Clare did not use her home for income-producing purposes for the first two years of ownership. She established her surgery — the place of business — at the beginning of the third year.
Disregarding s. 118-190, Clare would be entitled to a full MRE and her taxable gain would be nil.
On applying s. 118-190, Clare increases her capital gain of nil as follows:
Increase in capital gain = $300,000 × 15% × 8/10 = $36,000
Clare’s capital gain (before CGT discount) is therefore $0 + $36,000 = $36,000.
If a taxpayer acquired the property after 20 August 1991, the cost base will include third element costs — i.e. costs of ownership. These costs include:
These costs are deductible as occupancy costs to the extent that they are incurred in relation to a place of business within the taxpayer’s home. The non-deductible portion is added to the cost base.
As a variation to the basic case example above, assume that Clare’s ownership costs amounted to $30,000 per year. She was entitled to deduct $30,000 × 15% = $4,500 per year as home office expenses.

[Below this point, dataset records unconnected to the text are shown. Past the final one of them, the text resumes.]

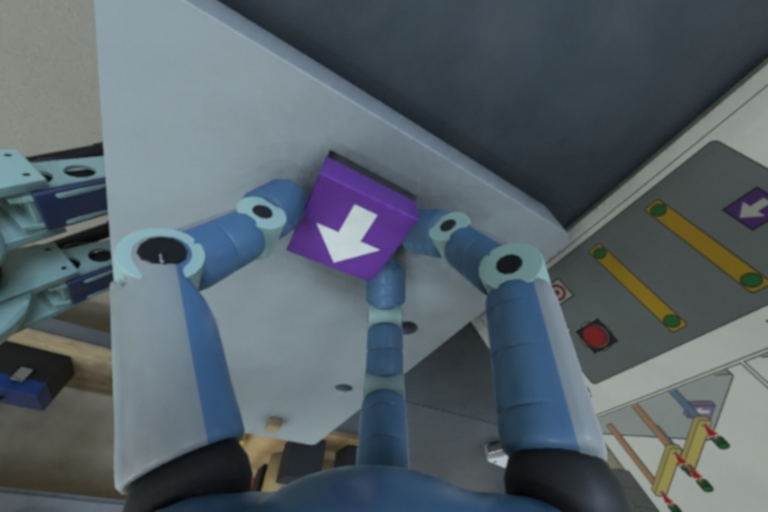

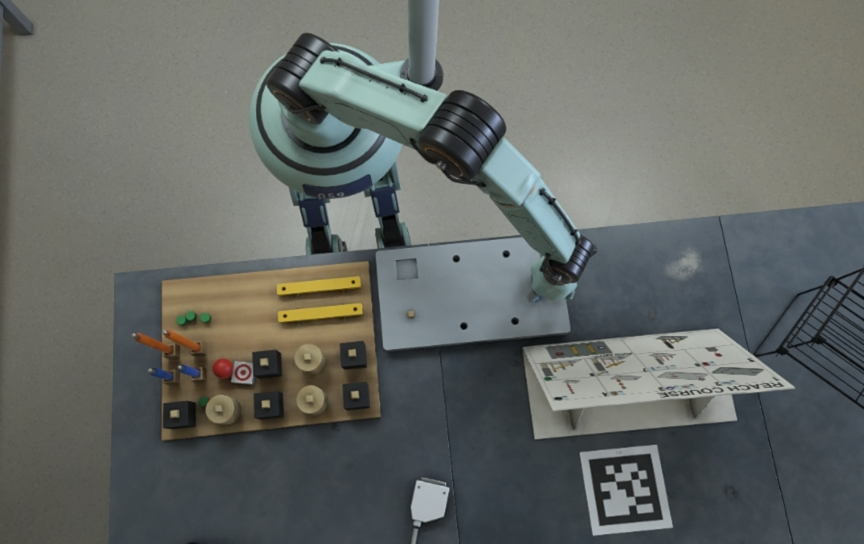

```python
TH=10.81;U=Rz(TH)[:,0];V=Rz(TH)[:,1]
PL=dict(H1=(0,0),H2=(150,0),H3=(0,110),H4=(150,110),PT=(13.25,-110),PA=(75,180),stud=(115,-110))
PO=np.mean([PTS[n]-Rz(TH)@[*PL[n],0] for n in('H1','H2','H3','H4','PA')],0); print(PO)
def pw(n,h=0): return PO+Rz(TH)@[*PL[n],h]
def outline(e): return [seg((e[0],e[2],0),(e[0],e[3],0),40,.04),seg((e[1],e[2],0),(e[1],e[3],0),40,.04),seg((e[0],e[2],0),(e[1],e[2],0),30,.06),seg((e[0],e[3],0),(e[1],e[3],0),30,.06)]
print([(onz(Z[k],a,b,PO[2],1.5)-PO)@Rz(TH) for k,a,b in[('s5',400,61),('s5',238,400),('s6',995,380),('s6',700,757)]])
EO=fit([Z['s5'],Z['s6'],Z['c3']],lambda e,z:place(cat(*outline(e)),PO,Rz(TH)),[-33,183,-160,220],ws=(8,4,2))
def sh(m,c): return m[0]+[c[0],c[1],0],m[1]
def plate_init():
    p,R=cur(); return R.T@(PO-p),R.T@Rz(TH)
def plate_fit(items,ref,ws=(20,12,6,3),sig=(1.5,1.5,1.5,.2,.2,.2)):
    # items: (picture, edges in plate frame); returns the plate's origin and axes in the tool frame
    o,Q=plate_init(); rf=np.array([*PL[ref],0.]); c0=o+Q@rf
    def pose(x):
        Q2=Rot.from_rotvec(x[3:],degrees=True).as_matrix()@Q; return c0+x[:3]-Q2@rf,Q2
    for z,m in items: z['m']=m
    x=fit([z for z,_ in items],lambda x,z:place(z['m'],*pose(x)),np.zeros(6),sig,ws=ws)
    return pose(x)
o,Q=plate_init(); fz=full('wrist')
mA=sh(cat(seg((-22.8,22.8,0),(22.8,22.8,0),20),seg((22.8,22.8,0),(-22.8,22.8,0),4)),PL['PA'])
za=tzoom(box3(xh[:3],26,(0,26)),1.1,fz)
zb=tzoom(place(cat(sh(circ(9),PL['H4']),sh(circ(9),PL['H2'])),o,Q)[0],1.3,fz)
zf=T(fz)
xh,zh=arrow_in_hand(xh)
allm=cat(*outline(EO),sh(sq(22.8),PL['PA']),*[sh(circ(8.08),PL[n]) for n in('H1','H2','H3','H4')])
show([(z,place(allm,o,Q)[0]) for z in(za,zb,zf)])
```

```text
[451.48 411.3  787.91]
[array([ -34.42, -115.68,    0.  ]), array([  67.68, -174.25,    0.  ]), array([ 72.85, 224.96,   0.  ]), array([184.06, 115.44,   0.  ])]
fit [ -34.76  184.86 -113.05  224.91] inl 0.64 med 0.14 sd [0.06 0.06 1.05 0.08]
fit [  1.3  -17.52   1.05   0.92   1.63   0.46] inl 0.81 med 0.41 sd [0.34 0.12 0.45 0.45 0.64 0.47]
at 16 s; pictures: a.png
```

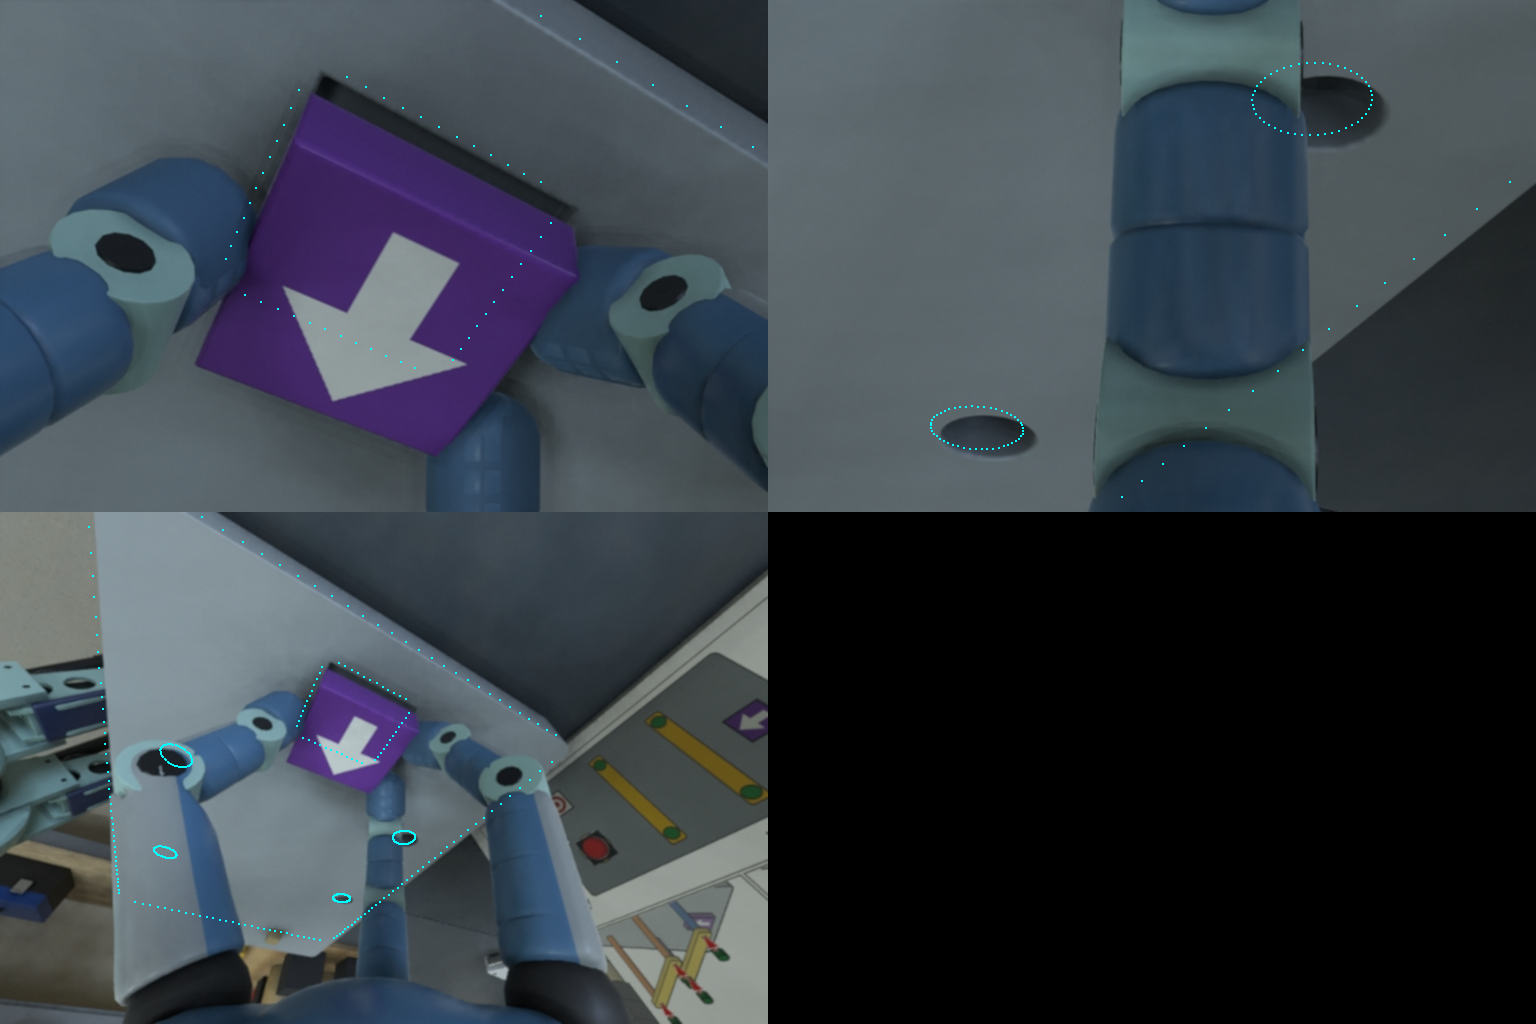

The remaining 85 per cent — i.e. $25,500 — were added to the cost base of the dwelling as third element costs.
Capital gain on disposal = $700,000 less [$400,000 +( $25,500 × 10 years)] = $700,000 less $655,000 = $45,000.
Disregarding s. 118-190, Clare would be entitled to a full MRE and her taxable gain would be nil.
On applying s. 118-190, Clare increases her capital gain of nil by 15 per cent as follows:
Increase in capital gain = $45,000 × 15% = $6,750
Clare’s capital gain (before CGT discount) is therefore $0 + $6,750 = $6,750.
As as further variation, assume that Clare’s ownership costs were $50,000 per year. she was entitled to deduct $50,000 × 15% = $7,500 per year as home office expenses.
The remaining 85 per cent — i.e. $42,500 — were added to the cost base of the dwelling as third element costs.
Cost base at time of disposal = $400,000 +( $42,500 × 10 years) = $842,500
The cost base ($842,500) exceeds the consideration ($700,000). The capital gain is reduced to nil but no capital loss arises. This is because a reduced cost base for the purposes of calculating a capital loss excludes third element costs.
On applying s. 118-190, the increase in Clare’s capital gain = $0 x 15% = $0
Therefore Clare has no capital gain or capital loss arising from the disposal where the inclusion of the costs of ownership in the cost base ensures that the cost base is equal to or exceeds the consideration.